The first PCB prototyping method I am interested in is ablating a "painted" photo-resist from a copper clad board. There are is a myriad of info on the net involving Laser Ablation of various consumer paints sprayed onto copper clad board, but most of the information involves fairly high-powered commercial CO2 Lasers; a recurrent problem seems to be selecting a low enough power setting on commercial laser engravers to minimize inadvertent ablation, while still maintaining the beam.....seemingly suggesting it may be possible to achieve the task with a low to medium powered Laser Diode....but there is a tremendous gulf between the "lowest power setting" on a 50W-200W commercial CO2 laser and the readily available 5mW to 3W Laser Diodes.... And Sooooo much I don't know about Laser Diodes....

I am familiar with the concept of "pulsing" conventional LEDs to achieve very high peak power bursts while maintaining the "average power" specifications of the device...and have read that "pulsing" is a technique employed in some situations involving Lasers....but I am not confident I could work much below the 10uS time domain, and I have read pulsing references about pulsing in the nano and pico second time domains...I just don't think those are in my wheelhouse....Sooo, is it possible to achieve paint ablation with a <<5W diode laser? If so, what would be a good starting place? Is pulsing an "option" or mandatory? If mandatory, what are some guidelines regarding frequency and duty cycle? Do Laser diodes behave similarly to conventional diodes wrt (With Respect To) drive requirements such that I could prototype//debug the driver circuitry using a comparatively cheap conventional LED and expect a Laser Diode to act similarly (assuming Vf, If and Power Rating characteristics were similar)?

And as if the above is not enough for a first post, lol, the second Laser//PCB prototyping application I am interested in exploring is Laser based UV Exposure of CEM PCBs. I have not found any information on the net about attempts to use this approach, but the concept seems plausible to me. In a typical PCB production environment copper clad PCB material is coated with a UV photo-resist and then exposed to a UV light source to produce either a positive or negative image on the copper. The unexposed coating is then removed and the PCB etched. For the DITer this process involves printing either a positive or a negative on a clear acetate sheet; then laying the sheet over the CEM coated PCB and exposing it to a UV light source...developing and etching are the same as a production environment, but for "one offs" and "prototypes" this process is more than a little time consuming. My thought is to use a UV Laser Diode and essentially "print" the image directly via an X-Y stage onto the CEM PCB.

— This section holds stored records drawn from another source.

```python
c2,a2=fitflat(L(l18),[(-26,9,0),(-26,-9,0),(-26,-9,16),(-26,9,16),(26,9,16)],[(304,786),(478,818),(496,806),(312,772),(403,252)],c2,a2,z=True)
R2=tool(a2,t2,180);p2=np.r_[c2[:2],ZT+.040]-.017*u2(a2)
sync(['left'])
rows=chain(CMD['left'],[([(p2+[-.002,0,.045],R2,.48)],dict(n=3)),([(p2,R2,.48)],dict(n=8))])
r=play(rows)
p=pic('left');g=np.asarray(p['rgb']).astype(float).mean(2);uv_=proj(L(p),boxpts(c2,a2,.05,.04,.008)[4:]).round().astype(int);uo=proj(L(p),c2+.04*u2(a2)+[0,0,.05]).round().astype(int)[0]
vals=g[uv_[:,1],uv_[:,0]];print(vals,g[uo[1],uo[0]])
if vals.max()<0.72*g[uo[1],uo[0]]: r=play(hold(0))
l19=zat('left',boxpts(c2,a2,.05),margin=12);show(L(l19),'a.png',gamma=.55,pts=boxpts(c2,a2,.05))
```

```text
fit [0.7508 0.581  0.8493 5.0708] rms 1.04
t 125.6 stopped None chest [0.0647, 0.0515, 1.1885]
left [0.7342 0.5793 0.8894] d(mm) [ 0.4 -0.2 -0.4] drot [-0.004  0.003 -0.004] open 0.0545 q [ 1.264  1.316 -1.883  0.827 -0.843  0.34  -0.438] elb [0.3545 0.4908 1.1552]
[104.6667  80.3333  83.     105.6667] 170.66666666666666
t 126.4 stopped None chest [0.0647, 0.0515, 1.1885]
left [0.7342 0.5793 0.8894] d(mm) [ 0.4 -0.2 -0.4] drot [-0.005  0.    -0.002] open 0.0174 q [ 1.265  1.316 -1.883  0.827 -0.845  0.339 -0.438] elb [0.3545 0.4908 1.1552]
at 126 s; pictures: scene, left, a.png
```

I already have the capability of "milling" PCBs using my CNC router, but there are some caveats to direct milling PCBs that can make it a less than ideal method. For instance when possible I use >30mil trace spacing and attempt to keep traces >20mil, but this is obviously not possible with SOIC or smaller packages....which requires the use of a "v-bit" which necessitates a tool change and requires manually defining the tool-paths....

Well, if you as a reader have made it this far, thank you! I don't mind searching and reading, but a bit of guidance toward what I should be searching for would be a great kindness.

Thanks,

Fish
 





Welcome to the forums F4F!

Sounds like you have a pretty good handle on the electronics end of laserish things! I'm sure someone will be along shortly to answer your technical questions.

You've found a very friendly bunch of folks here, and I'm sure you'll enjoy your stay!

If I may make a suggestion, though...you should add, at least, your general location in your profile. It'll make these kind LPFers a lot more likely to jump in and offer help and answers.

Enjoy the forums!!

G
 
@ Gadget...Thanks!...done. I know the post was a lot for the 'welcome' forum, but what I really need is a bit of advice on what to read, again, don't mind reading; I just don't know where to start;-)

I did read enough here to recognize this is a level-headed group....wish there were more forums populated with level-headed people.

From casual observation (no math) it would appear that with proper lenses the 2W 445nm M140 laser diode might be a good initial candidate for testing. The $100 price tag doesn't scare me, if it has a reasonable chance of ablating paint. Just a "nod" that laser diodes perform similarly to conventional diodes would allow me to begin playing with pulsed power circuits....I am assuming that for my purposes a boost-buck configuration driven by a uController could give me short "peak" bursts while maintaining the average power rating of the device?? IE, if we select the inductor/switch/diode such that we achieve X amps while the switch is on, the resulting voltage spike from the inductor will be clamped by a combination of the reverse recovery capacitance of the diode, the capacitance across the Laser diode and the forward current in the Laser Diode itself. Thus for a very brief period (perhaps 500nS-50uS) we might Lase @ 10W-50W, for (perhaps) the next 40uS to 1mS there would be insufficient stored energy to maintain a voltage high enough to cause more than minimal forward current.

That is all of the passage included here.